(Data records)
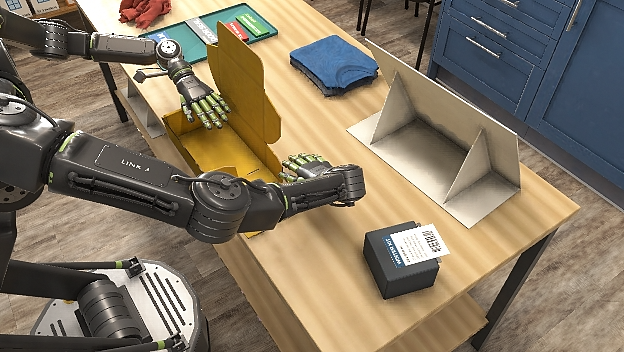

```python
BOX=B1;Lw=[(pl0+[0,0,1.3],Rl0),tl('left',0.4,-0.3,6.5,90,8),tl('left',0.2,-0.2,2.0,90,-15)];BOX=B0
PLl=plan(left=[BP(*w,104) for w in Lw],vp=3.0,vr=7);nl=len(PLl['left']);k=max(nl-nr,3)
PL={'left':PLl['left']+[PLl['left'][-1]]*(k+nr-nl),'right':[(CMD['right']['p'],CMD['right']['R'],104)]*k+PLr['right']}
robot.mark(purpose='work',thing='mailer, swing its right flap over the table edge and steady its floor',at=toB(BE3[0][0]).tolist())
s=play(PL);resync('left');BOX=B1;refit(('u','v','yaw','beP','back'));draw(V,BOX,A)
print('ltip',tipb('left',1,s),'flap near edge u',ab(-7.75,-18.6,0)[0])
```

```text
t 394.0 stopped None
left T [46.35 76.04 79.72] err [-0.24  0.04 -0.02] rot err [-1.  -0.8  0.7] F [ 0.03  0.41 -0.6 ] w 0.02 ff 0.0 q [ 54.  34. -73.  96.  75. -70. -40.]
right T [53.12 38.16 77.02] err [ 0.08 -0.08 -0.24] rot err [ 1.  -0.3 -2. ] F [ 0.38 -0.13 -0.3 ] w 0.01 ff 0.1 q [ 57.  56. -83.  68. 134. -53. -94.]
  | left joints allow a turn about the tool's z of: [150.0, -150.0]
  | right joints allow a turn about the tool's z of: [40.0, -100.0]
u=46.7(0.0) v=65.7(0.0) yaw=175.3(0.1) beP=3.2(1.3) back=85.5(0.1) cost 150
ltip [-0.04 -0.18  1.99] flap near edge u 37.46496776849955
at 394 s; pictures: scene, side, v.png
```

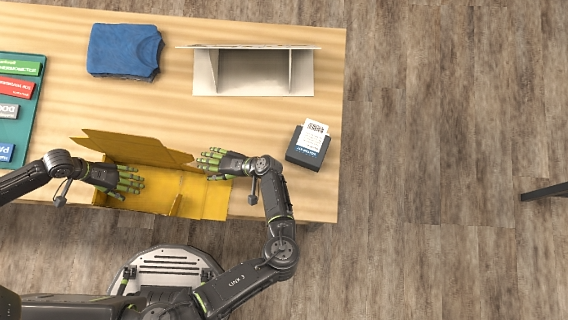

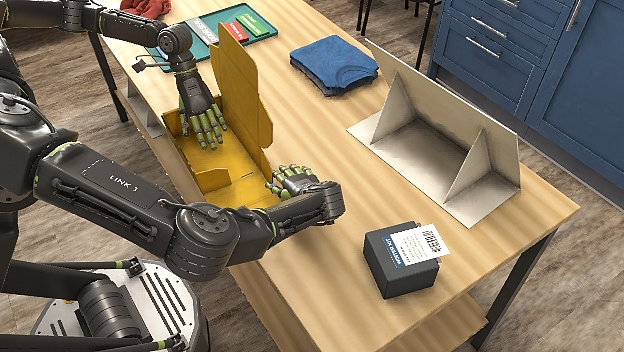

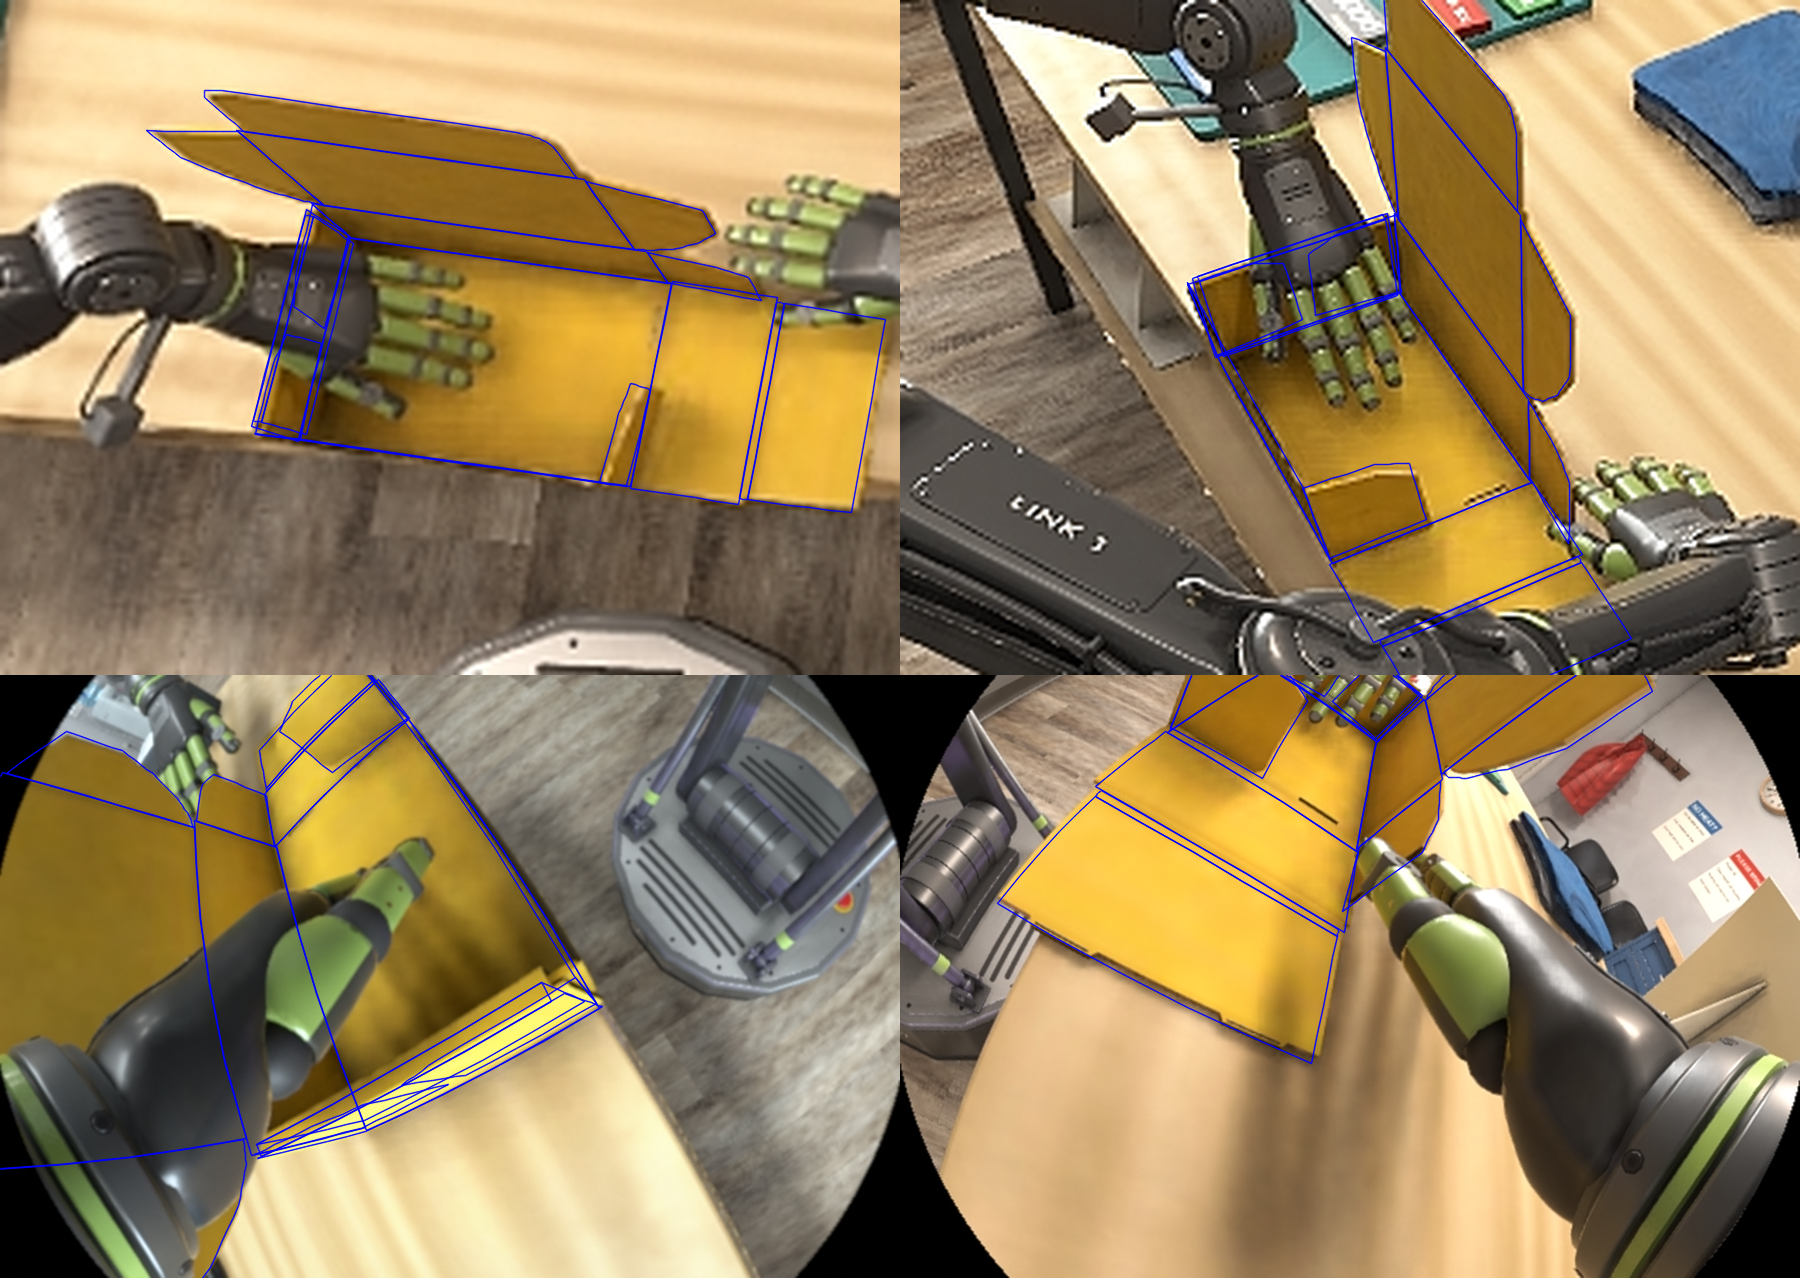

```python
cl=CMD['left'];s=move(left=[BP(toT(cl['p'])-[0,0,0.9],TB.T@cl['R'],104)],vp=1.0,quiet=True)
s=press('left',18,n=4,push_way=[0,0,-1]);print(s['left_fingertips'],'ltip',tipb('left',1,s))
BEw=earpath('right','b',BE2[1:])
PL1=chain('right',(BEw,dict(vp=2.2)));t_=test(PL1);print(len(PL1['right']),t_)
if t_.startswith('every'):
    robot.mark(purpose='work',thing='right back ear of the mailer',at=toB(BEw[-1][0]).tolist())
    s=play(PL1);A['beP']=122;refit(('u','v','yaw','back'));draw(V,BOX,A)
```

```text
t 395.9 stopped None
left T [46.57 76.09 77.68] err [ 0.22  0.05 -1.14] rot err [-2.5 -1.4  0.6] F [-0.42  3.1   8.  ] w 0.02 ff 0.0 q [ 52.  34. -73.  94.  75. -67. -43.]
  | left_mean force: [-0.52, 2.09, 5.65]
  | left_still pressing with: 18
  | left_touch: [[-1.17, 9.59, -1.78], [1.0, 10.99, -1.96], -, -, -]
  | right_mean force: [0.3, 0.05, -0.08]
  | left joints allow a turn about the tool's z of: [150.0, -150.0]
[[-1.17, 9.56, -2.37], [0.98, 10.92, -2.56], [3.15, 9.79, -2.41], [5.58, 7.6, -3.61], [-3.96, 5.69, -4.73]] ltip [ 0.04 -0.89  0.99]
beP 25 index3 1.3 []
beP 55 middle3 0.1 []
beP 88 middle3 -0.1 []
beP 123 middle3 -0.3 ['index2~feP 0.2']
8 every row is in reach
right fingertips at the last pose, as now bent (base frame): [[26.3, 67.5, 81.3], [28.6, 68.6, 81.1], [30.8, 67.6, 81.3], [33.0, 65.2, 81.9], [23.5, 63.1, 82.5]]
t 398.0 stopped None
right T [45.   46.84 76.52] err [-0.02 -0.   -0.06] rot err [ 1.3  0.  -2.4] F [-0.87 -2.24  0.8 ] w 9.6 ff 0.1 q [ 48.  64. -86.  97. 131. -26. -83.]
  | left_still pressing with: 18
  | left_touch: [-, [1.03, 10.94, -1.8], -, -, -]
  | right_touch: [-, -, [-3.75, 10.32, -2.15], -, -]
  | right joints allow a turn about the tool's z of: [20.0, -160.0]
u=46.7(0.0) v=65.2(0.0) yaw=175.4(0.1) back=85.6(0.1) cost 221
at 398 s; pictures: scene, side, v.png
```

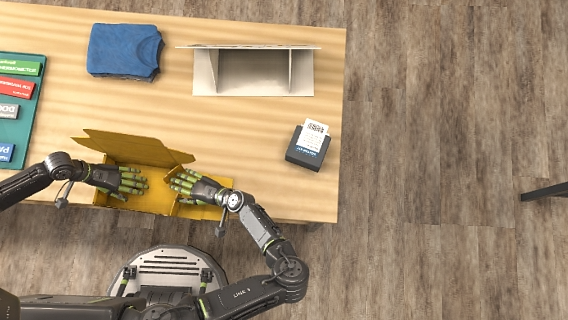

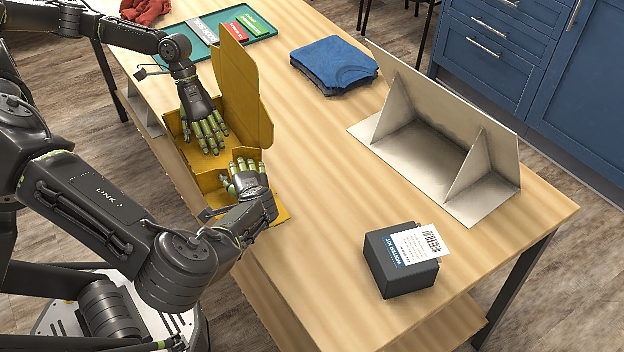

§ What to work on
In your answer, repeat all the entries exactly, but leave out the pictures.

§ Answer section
```python
BOX=B1;Lw=[(pl0+[0,0,1.3],Rl0),tl('left',0.4,-0.3,6.5,90,8),tl('left',0.2,-0.2,2.0,90,-15)];BOX=B0
PLl=plan(left=[BP(*w,104) for w in Lw],vp=3.0,vr=7);nl=len(PLl['left']);k=max(nl-nr,3)
PL={'left':PLl['left']+[PLl['left'][-1]]*(k+nr-nl),'right':[(CMD['right']['p'],CMD['right']['R'],104)]*k+PLr['right']}
robot.mark(purpose='work',thing='mailer, swing its right flap over the table edge and steady its floor',at=toB(BE3[0][0]).tolist())
s=play(PL);resync('left');BOX=B1;refit(('u','v','yaw','beP','back'));draw(V,BOX,A)
print('ltip',tipb('left',1,s),'flap near edge u',ab(-7.75,-18.6,0)[0])
```

```text
t 394.0 stopped None
left T [46.35 76.04 79.72] err [-0.24  0.04 -0.02] rot err [-1.  -0.8  0.7] F [ 0.03  0.41 -0.6 ] w 0.02 ff 0.0 q [ 54.  34. -73.  96.  75. -70. -40.]
right T [53.12 38.16 77.02] err [ 0.08 -0.08 -0.24] rot err [ 1.  -0.3 -2. ] F [ 0.38 -0.13 -0.3 ] w 0.01 ff 0.1 q [ 57.  56. -83.  68. 134. -53. -94.]
  | left joints allow a turn about the tool's z of: [150.0, -150.0]
  | right joints allow a turn about the tool's z of: [40.0, -100.0]
u=46.7(0.0) v=65.7(0.0) yaw=175.3(0.1) beP=3.2(1.3) back=85.5(0.1) cost 150
ltip [-0.04 -0.18  1.99] flap near edge u 37.46496776849955
at 394 s; pictures: scene, side, v.png
```




```python
cl=CMD['left'];s=move(left=[BP(toT(cl['p'])-[0,0,0.9],TB.T@cl['R'],104)],vp=1.0,quiet=True)
s=press('left',18,n=4,push_way=[0,0,-1]);print(s['left_fingertips'],'ltip',tipb('left',1,s))
BEw=earpath('right','b',BE2[1:])
PL1=chain('right',(BEw,dict(vp=2.2)));t_=test(PL1);print(len(PL1['right']),t_)
if t_.startswith('every'):
    robot.mark(purpose='work',thing='right back ear of the mailer',at=toB(BEw[-1][0]).tolist())
    s=play(PL1);A['beP']=122;refit(('u','v','yaw','back'));draw(V,BOX,A)
```

```text
t 395.9 stopped None
left T [46.57 76.09 77.68] err [ 0.22  0.05 -1.14] rot err [-2.5 -1.4  0.6] F [-0.42  3.1   8.  ] w 0.02 ff 0.0 q [ 52.  34. -73.  94.  75. -67. -43.]
  | left_mean force: [-0.52, 2.09, 5.65]
  | left_still pressing with: 18
  | left_touch: [[-1.17, 9.59, -1.78], [1.0, 10.99, -1.96], -, -, -]
  | right_mean force: [0.3, 0.05, -0.08]
  | left joints allow a turn about the tool's z of: [150.0, -150.0]
[[-1.17, 9.56, -2.37], [0.98, 10.92, -2.56], [3.15, 9.79, -2.41], [5.58, 7.6, -3.61], [-3.96, 5.69, -4.73]] ltip [ 0.04 -0.89  0.99]
beP 25 index3 1.3 []
beP 55 middle3 0.1 []
beP 88 middle3 -0.1 []
beP 123 middle3 -0.3 ['index2~feP 0.2']
8 every row is in reach
right fingertips at the last pose, as now bent (base frame): [[26.3, 67.5, 81.3], [28.6, 68.6, 81.1], [30.8, 67.6, 81.3], [33.0, 65.2, 81.9], [23.5, 63.1, 82.5]]
t 398.0 stopped None
right T [45.   46.84 76.52] err [-0.02 -0.   -0.06] rot err [ 1.3  0.  -2.4] F [-0.87 -2.24  0.8 ] w 9.6 ff 0.1 q [ 48.  64. -86.  97. 131. -26. -83.]
  | left_still pressing with: 18
  | left_touch: [-, [1.03, 10.94, -1.8], -, -, -]
  | right_touch: [-, -, [-3.75, 10.32, -2.15], -, -]
  | right joints allow a turn about the tool's z of: [20.0, -160.0]
u=46.7(0.0) v=65.2(0.0) yaw=175.4(0.1) back=85.6(0.1) cost 221
at 398 s; pictures: scene, side, v.png
```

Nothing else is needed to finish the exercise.